A coordination complex can be prepared following procedures well-known in the field, e.g., Pignat et al., Organometallics 2000, 19, 5160-67; Ge et al., Dalton Trans. 2009, 6192-6200; and Powell et al., Organometallics 2007, 26, 4456-63.
The forward osmosis system of this invention can be used for desalination of brackish water or seawater, wastewater reclamation, and dehydration of biofuels.
Proteins can be denatured by salts or high temperature distillation and certain pharmaceutical agents are unstable at a high temperature. The system of this invention provides an alternative process for separating or enriching under a mild condition pharmaceutical agents and proteins that are not pharmaceutical agents.
The specific examples below are to be construed as merely illustrative, and not limitative of the remainder of the disclosure in any way whatsoever. Without further elaboration, it is believed that one skilled in the art can, based on the description herein, utilize the present invention to its fullest extent. All publications cited herein are incorporated by reference in their entirety.
Eight coordination complexes, i.e., Cu-CA, Fe-CA, Cu-MA, Fe-MA, Cu-TA, Fe-TA, Co-CA, and Co2-CA, were prepared for use in the forward osmosis system of this invention.
Cupric citric acid sodium salt (i.e., Cu-CA), a coordination complex, suitable for use in the forward osmosis system of this invention, was prepared following the procedures described below.

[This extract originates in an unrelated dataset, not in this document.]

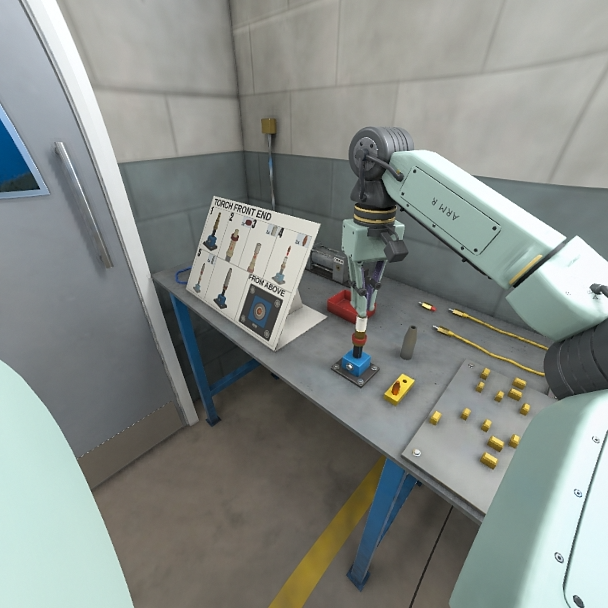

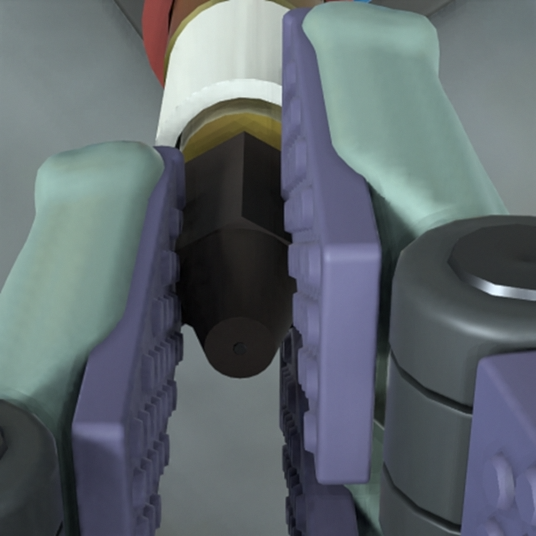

Cu(NO3)2 (50 mmol, 11.6 g) and citric acid (52 mmol, 10.0 g) were dissolved in 50 mL water to obtain a clear blue solution. A 1 M NaOH aqueous solution was added dropwise to adjust the pH to 7. The color of the solution changed from its initial clear blue to dark blue. The resultant solution was stirred overnight at 50° C., and then concentrated by rotary evaporation to 10 mL. Cold ethanol was added to precipitate Cu-CA at a yield of 95%. The synthetic route is outlined in Scheme 1 below.
Ferric citric acid sodium salt (Fe-CA, chemical structure shown below) was prepared following the same procedure described in Example 1 above except that Fe(NO3)3 was used instead of Cu(NO3)2.

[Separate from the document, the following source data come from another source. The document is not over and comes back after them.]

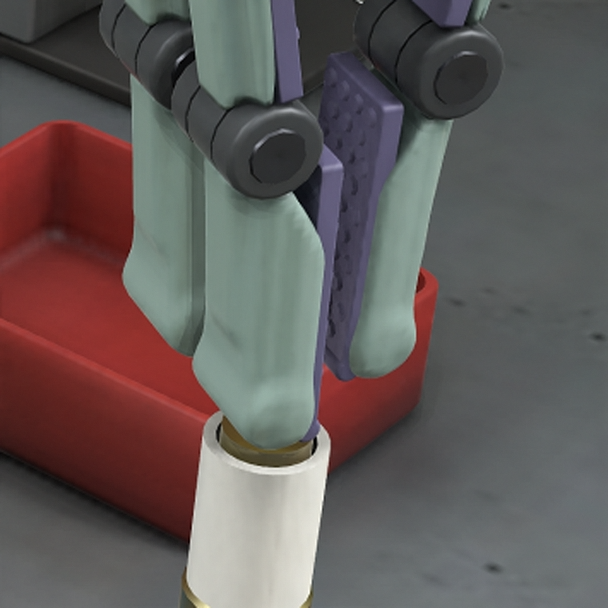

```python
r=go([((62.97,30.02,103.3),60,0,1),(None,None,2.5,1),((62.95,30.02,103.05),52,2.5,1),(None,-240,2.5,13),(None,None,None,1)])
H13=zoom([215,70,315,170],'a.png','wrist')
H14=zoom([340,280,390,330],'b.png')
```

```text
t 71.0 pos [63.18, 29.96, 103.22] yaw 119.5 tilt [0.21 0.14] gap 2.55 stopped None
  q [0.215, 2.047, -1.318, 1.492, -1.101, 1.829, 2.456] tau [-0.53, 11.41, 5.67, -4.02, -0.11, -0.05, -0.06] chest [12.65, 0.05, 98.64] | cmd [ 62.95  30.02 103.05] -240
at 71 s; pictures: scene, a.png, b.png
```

Curpric malic acid sodium salt (Cu-MA) was prepared following the procedure described in Example 1 above except that malic acid was used instead of citric acid. The structures of Cu-MA and malic acid are shown below:
Ferric malic acid sodium salt (Fe-MA; structure shown below) was prepared following the procedure described in Example 2 above except that malic acid was used instead of citric acid.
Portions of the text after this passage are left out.